Il Napoli arriva a Copenaghen con due obiettivi chiari: spezzare il digiuno esterno in Champions League e trovare alternative in attacco. Finora il cammino in trasferta nella competizione è stato fallimentare: zero punti in tre gare contro Manchester City, PSV Eindhoven e Benfica, con dieci gol subiti e appena due segnati. Il passivo più pesante è arrivato in Olanda, con il 6-2 incassato dal PSV, che ha evidenziato tutte le difficoltà della squadra lontano dal Maradona.
Napoli a Copenaghen sfida con doppio tabù
Il dato più allarmante riguarda però i gol realizzati. In sei giornate di Champions, il Napoli ha messo a segno solo sei reti, ma cinque di queste portano la firma di due soli giocatori: Scott McTominay, autore di una doppietta proprio a Eindhoven e di un altro gol contro il Qarabag, e Rasmus Hojlund, andato in gol due volte contro lo Sporting Lisbona. Il sesto gol è arrivato su autorete di Jankovic (Qarabag). In tutta la competizione, solo lo Slavia Praga ha contato meno marcatori del Napoli, con un solo giocatore a segno (Mbodji, doppietta nella prima giornata).
McTominay si conferma il più continuo in Europa, con gol sia in casa che in trasferta. Hojlund, invece, ha realizzato entrambe le sue reti al Maradona e ha anche fallito un calcio di rigore nella sfida interna contro il Qarabag. Alla vigilia del match contro il Copenhagen, le speranze offensive degli azzurri sono nuovamente riposte su di loro, anche alla luce di un attacco falcidiato: Neres è ancora indisponibile, Lukaku rientra dopo oltre cinque mesi, mentre Lang e Lucca restano coinvolti in dinamiche di mercato.
Come sottolinea il Corriere dello Sport, il contributo della coppia McT-Hojlund non si limita alla Champions. In stagione, Hojlund è il capocannoniere del Napoli con 9 gol totali (6 in Serie A), seguito proprio da McTominay a quota 8 (5 in campionato). Un dato che fotografa l’efficacia dei due centrocampisti-offensivi, ma che evidenzia anche la scarsa produttività del reparto avanzato, ancora in attesa di una vera esplosione.

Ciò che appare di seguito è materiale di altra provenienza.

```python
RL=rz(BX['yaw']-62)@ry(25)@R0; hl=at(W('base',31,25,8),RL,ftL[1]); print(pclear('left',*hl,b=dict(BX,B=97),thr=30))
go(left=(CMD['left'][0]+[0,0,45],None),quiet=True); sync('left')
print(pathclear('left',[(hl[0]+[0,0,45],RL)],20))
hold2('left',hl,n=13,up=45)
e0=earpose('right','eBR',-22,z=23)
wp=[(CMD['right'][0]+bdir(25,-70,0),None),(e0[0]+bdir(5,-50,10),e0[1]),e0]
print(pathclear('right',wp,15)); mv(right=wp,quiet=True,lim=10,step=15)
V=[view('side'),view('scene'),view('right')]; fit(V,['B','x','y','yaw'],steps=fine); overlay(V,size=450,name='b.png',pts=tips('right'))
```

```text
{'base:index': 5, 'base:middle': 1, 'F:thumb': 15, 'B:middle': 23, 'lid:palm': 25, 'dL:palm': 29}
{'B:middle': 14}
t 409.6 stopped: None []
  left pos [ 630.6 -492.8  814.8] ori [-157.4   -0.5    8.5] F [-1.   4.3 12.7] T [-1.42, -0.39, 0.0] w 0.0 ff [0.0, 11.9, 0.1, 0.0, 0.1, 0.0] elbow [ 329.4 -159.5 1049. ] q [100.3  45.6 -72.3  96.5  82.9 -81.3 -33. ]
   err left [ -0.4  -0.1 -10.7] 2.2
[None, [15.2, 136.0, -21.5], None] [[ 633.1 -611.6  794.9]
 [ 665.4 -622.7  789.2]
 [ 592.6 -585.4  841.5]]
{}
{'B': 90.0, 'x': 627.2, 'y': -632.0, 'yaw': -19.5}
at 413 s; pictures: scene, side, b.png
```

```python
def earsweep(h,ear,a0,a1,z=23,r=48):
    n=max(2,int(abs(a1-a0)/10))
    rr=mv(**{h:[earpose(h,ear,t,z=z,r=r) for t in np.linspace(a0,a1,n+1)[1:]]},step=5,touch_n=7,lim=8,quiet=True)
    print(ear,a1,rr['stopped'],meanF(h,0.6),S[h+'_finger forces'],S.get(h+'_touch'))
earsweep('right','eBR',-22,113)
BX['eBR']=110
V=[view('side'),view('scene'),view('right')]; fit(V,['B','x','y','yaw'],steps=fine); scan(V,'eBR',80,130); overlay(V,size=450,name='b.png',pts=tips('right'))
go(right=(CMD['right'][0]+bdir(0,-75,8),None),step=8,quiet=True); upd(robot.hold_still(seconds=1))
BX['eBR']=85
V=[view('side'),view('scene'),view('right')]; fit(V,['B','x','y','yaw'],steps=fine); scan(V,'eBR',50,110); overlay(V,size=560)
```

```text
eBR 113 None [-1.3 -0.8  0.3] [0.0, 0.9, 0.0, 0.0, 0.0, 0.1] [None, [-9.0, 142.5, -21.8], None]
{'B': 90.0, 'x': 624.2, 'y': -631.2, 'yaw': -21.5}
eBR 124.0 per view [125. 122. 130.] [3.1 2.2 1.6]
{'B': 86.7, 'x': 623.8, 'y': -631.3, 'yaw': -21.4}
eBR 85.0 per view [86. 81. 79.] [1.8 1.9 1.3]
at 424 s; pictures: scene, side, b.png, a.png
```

Domani al Parken sarà una partita speciale soprattutto per Rasmus Hojlund, che tornerà nella città dove è nato e cresciuto calcisticamente. Prodotto del vivaio del Copenaghen, ha esordito in campionato e in Conference League con la maglia dell’FCK, collezionando 27 presenze e 5 reti in una stagione e mezza, prima del passaggio allo Sturm Graz. Per lui sarà la terza sfida contro il suo ex club, dopo le due giocate con il Manchester United, in cui aveva già realizzato una doppietta proprio al Parken Stadium.
Il Napoli si affida alla sua vena realizzativa e al dinamismo di McTominay per superare i limiti evidenziati finora in Europa, consapevole che serve un cambio di passo immediato per rimanere in corsa. La trasferta in Danimarca può rappresentare un crocevia: vincere significherebbe rilanciarsi in Champions e rompere finalmente il tabù esterno.